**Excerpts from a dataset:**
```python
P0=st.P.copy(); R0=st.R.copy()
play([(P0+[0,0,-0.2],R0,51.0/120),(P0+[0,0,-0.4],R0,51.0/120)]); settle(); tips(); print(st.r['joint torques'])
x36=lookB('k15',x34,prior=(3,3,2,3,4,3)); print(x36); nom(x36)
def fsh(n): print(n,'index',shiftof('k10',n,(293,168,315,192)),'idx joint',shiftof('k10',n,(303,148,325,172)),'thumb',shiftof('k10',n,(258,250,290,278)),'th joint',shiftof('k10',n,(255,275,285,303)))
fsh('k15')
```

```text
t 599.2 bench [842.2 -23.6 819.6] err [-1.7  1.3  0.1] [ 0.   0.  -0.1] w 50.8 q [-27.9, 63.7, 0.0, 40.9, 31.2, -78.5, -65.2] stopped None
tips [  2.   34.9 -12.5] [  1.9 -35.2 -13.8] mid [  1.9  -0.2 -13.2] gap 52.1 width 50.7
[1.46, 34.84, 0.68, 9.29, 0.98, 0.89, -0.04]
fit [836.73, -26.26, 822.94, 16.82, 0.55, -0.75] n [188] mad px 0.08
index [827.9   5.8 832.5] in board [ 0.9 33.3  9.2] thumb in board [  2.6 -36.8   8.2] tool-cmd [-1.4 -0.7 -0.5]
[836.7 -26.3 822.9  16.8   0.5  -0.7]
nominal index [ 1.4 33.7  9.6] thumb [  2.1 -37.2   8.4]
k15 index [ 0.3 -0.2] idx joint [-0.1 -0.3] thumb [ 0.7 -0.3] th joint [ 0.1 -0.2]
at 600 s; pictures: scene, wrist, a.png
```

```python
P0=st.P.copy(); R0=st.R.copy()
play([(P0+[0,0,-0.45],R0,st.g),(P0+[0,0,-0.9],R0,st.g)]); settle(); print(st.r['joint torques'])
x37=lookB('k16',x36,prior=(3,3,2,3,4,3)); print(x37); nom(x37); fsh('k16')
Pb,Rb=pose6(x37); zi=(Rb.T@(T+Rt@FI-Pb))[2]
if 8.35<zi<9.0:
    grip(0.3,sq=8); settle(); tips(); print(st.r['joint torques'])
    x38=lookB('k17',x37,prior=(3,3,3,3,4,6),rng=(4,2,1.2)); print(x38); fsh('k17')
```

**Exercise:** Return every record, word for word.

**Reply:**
```python
P0=st.P.copy(); R0=st.R.copy()
play([(P0+[0,0,-0.2],R0,51.0/120),(P0+[0,0,-0.4],R0,51.0/120)]); settle(); tips(); print(st.r['joint torques'])
x36=lookB('k15',x34,prior=(3,3,2,3,4,3)); print(x36); nom(x36)
def fsh(n): print(n,'index',shiftof('k10',n,(293,168,315,192)),'idx joint',shiftof('k10',n,(303,148,325,172)),'thumb',shiftof('k10',n,(258,250,290,278)),'th joint',shiftof('k10',n,(255,275,285,303)))
fsh('k15')
```

```text
t 599.2 bench [842.2 -23.6 819.6] err [-1.7  1.3  0.1] [ 0.   0.  -0.1] w 50.8 q [-27.9, 63.7, 0.0, 40.9, 31.2, -78.5, -65.2] stopped None
tips [  2.   34.9 -12.5] [  1.9 -35.2 -13.8] mid [  1.9  -0.2 -13.2] gap 52.1 width 50.7
[1.46, 34.84, 0.68, 9.29, 0.98, 0.89, -0.04]
fit [836.73, -26.26, 822.94, 16.82, 0.55, -0.75] n [188] mad px 0.08
index [827.9   5.8 832.5] in board [ 0.9 33.3  9.2] thumb in board [  2.6 -36.8   8.2] tool-cmd [-1.4 -0.7 -0.5]
[836.7 -26.3 822.9  16.8   0.5  -0.7]
nominal index [ 1.4 33.7  9.6] thumb [  2.1 -37.2   8.4]
k15 index [ 0.3 -0.2] idx joint [-0.1 -0.3] thumb [ 0.7 -0.3] th joint [ 0.1 -0.2]
at 600 s; pictures: scene, wrist, a.png
```

```python
P0=st.P.copy(); R0=st.R.copy()
play([(P0+[0,0,-0.45],R0,st.g),(P0+[0,0,-0.9],R0,st.g)]); settle(); print(st.r['joint torques'])
x37=lookB('k16',x36,prior=(3,3,2,3,4,3)); print(x37); nom(x37); fsh('k16')
Pb,Rb=pose6(x37); zi=(Rb.T@(T+Rt@FI-Pb))[2]
if 8.35<zi<9.0:
    grip(0.3,sq=8); settle(); tips(); print(st.r['joint torques'])
    x38=lookB('k17',x37,prior=(3,3,3,3,4,6),rng=(4,2,1.2)); print(x38); fsh('k17')
```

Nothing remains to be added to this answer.